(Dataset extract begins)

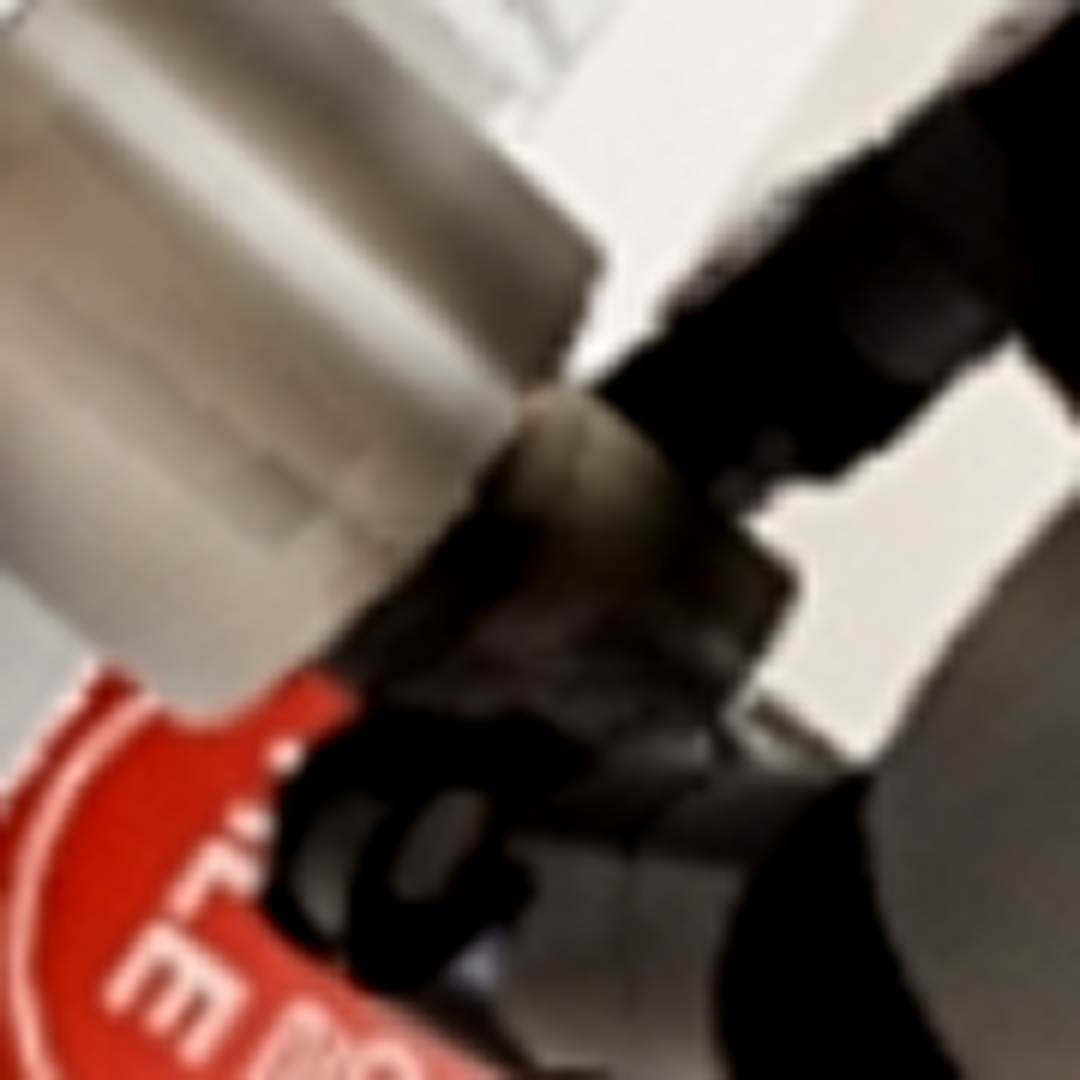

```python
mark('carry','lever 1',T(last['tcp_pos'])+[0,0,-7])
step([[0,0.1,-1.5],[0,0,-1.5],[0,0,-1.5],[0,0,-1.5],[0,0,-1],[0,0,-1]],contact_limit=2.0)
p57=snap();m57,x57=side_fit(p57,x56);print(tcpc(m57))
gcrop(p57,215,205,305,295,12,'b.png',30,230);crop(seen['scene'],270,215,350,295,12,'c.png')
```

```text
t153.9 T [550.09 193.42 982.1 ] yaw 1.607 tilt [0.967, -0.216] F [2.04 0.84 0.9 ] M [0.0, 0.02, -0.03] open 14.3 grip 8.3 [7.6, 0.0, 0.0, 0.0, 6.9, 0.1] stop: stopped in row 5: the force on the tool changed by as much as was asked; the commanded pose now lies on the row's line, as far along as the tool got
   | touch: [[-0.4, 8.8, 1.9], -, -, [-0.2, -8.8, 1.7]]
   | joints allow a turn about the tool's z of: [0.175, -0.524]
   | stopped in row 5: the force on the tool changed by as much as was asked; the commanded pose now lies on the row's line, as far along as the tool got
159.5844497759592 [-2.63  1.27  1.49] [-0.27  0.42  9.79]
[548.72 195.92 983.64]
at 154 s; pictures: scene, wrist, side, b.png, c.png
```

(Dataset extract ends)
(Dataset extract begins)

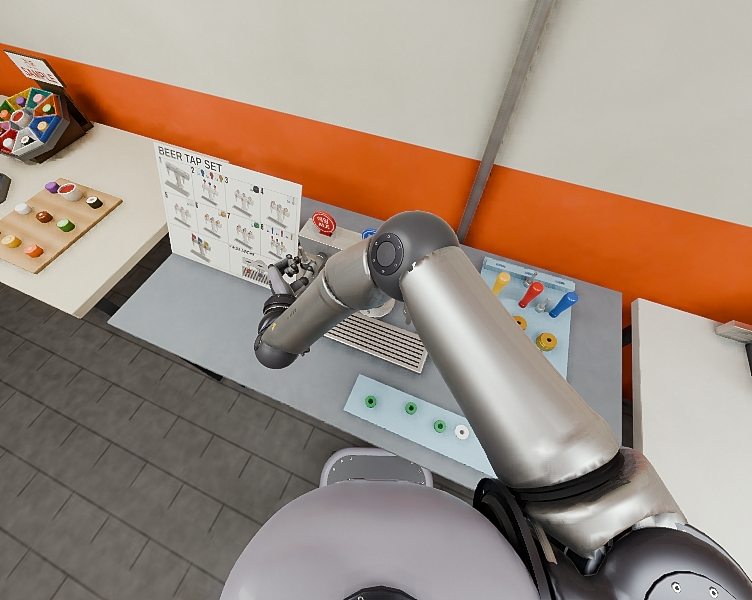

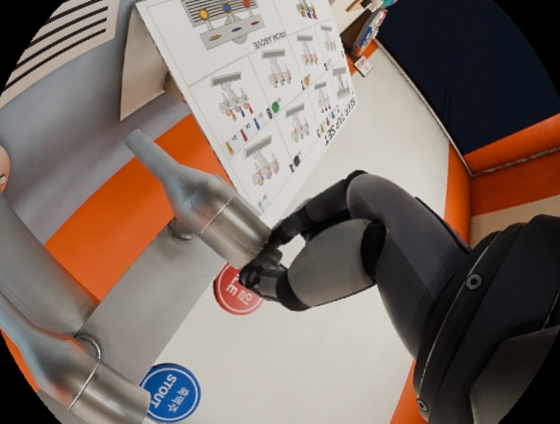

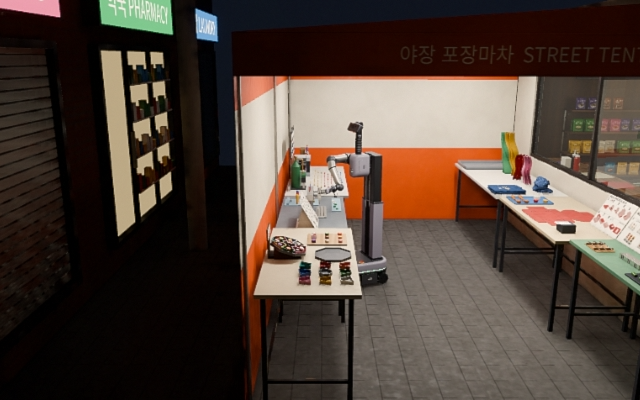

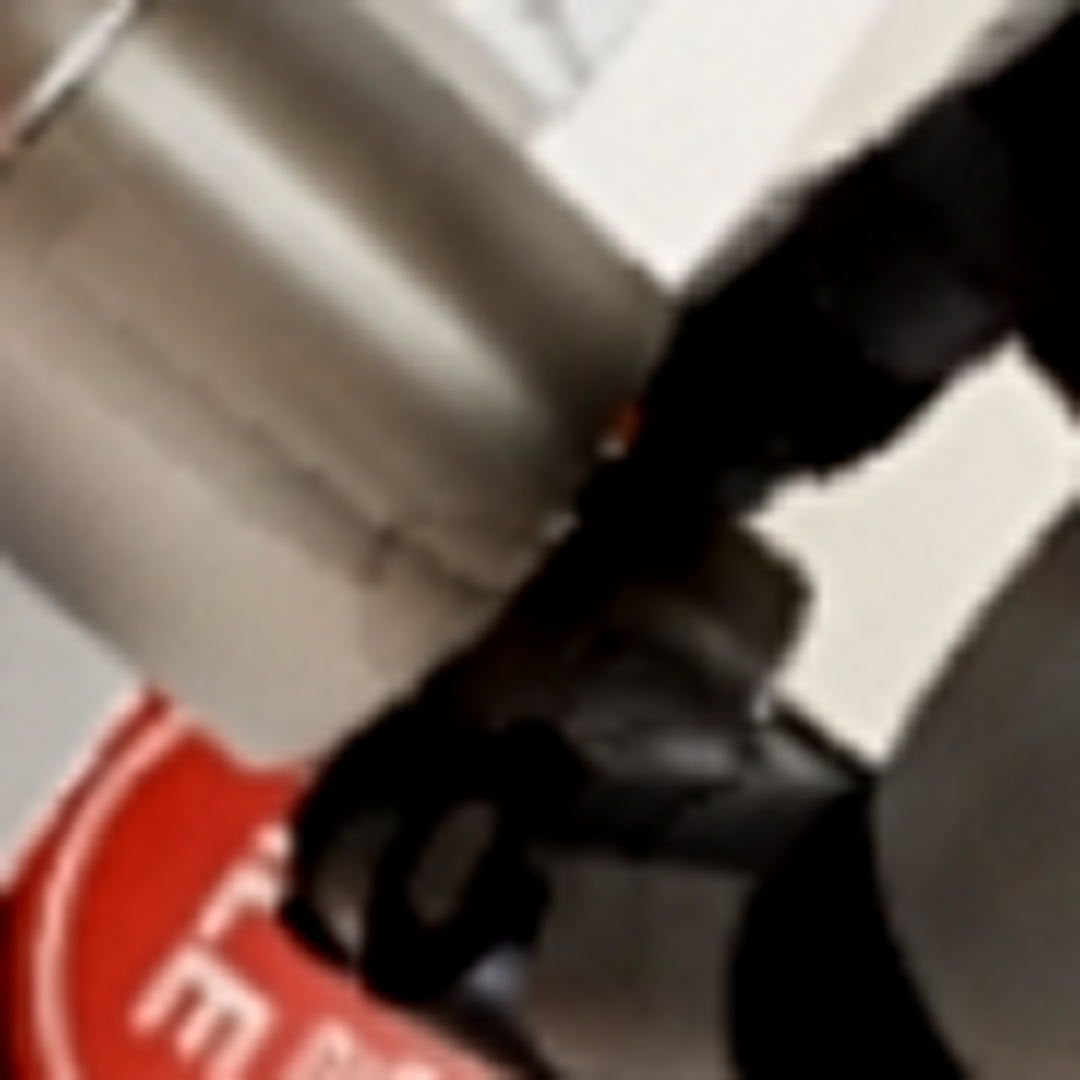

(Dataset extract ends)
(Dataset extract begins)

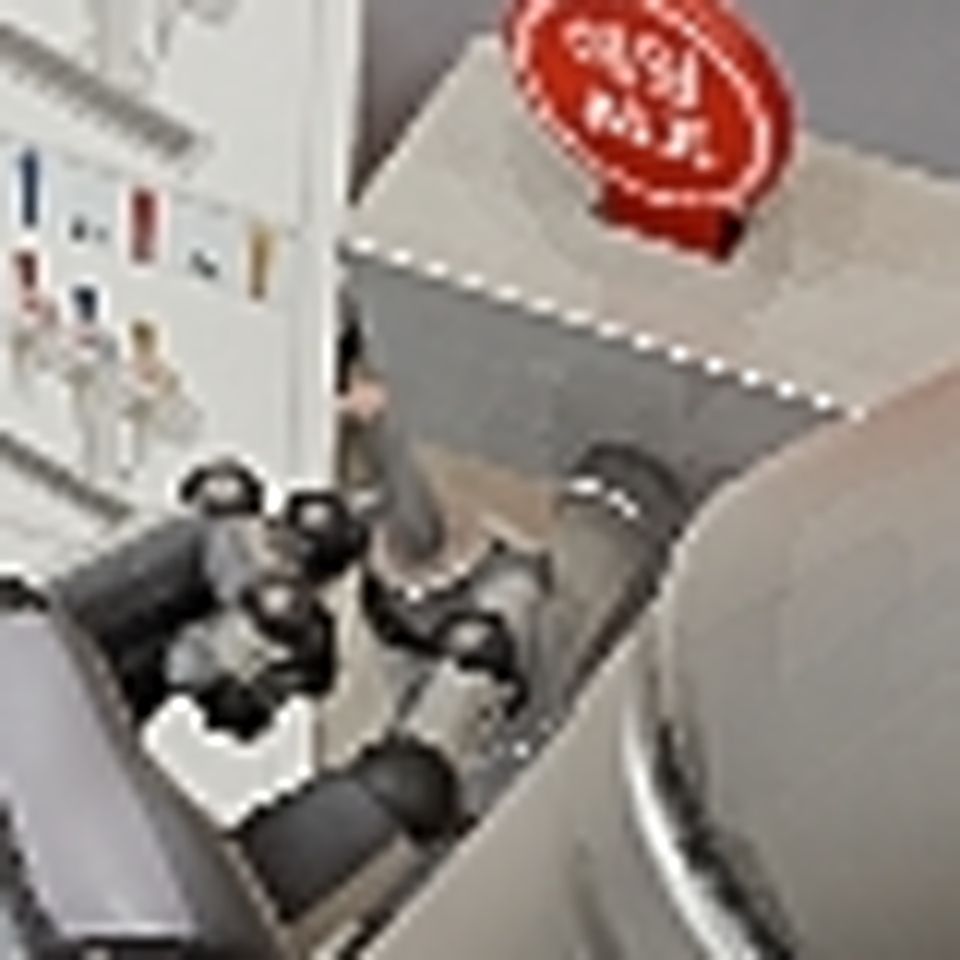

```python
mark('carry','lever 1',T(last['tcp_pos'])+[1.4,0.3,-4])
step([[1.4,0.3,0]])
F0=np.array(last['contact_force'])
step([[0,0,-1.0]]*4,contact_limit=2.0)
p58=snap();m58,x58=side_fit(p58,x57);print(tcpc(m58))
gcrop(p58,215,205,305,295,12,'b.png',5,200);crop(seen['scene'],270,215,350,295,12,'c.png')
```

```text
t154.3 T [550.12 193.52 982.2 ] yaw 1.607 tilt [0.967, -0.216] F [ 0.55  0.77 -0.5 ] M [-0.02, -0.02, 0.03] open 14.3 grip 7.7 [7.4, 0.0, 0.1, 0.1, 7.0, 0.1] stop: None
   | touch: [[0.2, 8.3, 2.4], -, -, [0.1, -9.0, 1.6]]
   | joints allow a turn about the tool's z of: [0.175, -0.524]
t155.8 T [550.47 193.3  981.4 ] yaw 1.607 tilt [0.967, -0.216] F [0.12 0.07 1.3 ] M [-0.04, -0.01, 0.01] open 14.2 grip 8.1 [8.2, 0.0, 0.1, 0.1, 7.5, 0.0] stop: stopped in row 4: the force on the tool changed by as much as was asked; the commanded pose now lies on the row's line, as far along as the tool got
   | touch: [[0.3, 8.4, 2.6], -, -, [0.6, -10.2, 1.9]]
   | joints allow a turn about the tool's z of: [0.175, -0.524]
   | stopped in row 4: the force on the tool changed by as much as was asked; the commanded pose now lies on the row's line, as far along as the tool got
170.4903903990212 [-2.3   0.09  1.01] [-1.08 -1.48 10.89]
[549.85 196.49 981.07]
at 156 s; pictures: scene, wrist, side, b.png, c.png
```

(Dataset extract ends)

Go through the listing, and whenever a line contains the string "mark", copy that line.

mark('carry','lever 1',T(last['tcp_pos'])+[0,0,-7])
mark('carry','lever 1',T(last['tcp_pos'])+[1.4,0.3,-4])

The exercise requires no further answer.